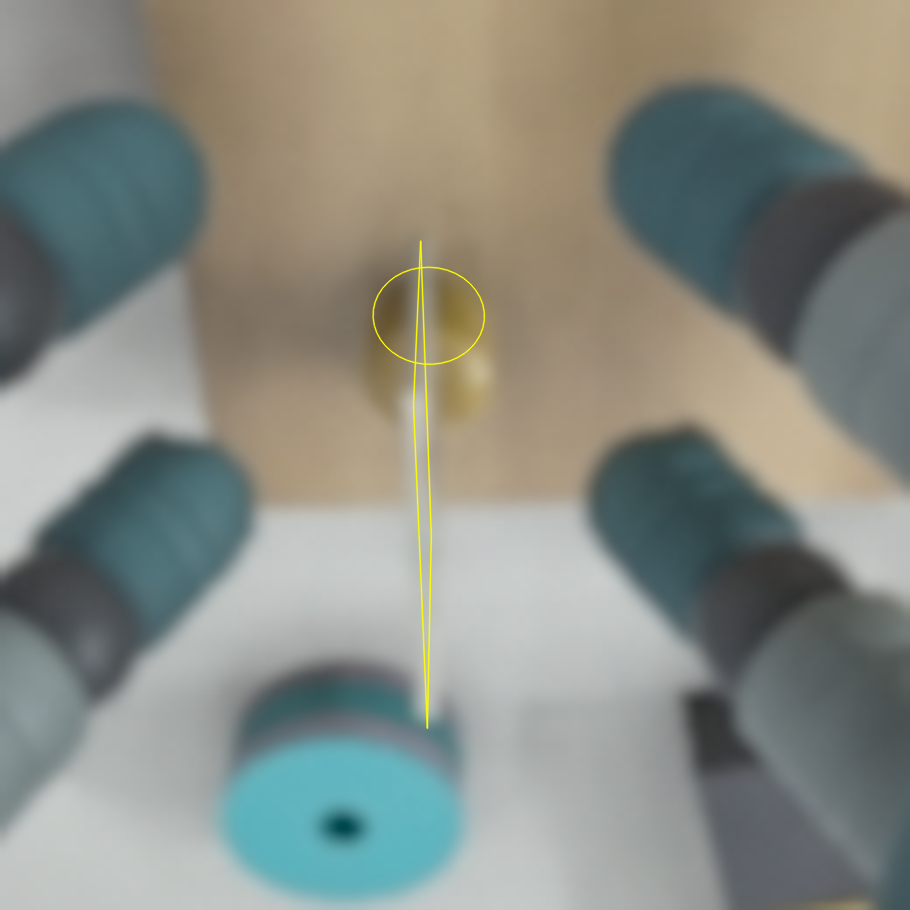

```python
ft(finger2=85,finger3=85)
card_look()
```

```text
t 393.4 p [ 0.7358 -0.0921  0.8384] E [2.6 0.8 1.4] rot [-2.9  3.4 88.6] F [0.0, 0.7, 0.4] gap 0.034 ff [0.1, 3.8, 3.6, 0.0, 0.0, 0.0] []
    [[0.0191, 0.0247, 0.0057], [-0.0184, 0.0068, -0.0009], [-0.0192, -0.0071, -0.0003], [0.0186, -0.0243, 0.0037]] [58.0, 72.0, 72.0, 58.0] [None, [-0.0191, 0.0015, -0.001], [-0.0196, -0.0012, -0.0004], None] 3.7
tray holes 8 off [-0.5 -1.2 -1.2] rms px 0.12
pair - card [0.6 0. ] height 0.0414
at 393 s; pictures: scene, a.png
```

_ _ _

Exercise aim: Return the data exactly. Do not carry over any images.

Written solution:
```python
ft(finger2=85,finger3=85)
card_look()
```

```text
t 393.4 p [ 0.7358 -0.0921  0.8384] E [2.6 0.8 1.4] rot [-2.9  3.4 88.6] F [0.0, 0.7, 0.4] gap 0.034 ff [0.1, 3.8, 3.6, 0.0, 0.0, 0.0] []
    [[0.0191, 0.0247, 0.0057], [-0.0184, 0.0068, -0.0009], [-0.0192, -0.0071, -0.0003], [0.0186, -0.0243, 0.0037]] [58.0, 72.0, 72.0, 58.0] [None, [-0.0191, 0.0015, -0.001], [-0.0196, -0.0012, -0.0004], None] 3.7
tray holes 8 off [-0.5 -1.2 -1.2] rms px 0.12
pair - card [0.6 0. ] height 0.0414
at 393 s; pictures: scene, a.png
```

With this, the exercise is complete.